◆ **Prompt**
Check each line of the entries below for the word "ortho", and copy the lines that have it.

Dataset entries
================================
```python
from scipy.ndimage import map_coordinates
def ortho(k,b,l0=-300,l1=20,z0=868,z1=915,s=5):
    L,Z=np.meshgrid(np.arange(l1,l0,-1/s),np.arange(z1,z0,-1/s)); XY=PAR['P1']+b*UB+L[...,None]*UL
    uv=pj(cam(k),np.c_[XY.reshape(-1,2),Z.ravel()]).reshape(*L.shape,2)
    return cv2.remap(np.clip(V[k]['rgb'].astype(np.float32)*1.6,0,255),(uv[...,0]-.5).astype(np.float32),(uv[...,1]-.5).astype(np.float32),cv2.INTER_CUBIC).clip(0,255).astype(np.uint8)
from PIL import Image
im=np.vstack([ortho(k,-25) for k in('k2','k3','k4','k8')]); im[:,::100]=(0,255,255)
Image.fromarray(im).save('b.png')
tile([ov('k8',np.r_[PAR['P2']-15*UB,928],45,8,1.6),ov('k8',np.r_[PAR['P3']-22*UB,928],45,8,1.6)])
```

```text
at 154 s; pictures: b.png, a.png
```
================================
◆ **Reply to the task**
def ortho(k,b,l0=-300,l1=20,z0=868,z1=915,s=5):
im=np.vstack([ortho(k,-25) for k in('k2','k3','k4','k8')]); im[:,::100]=(0,255,255)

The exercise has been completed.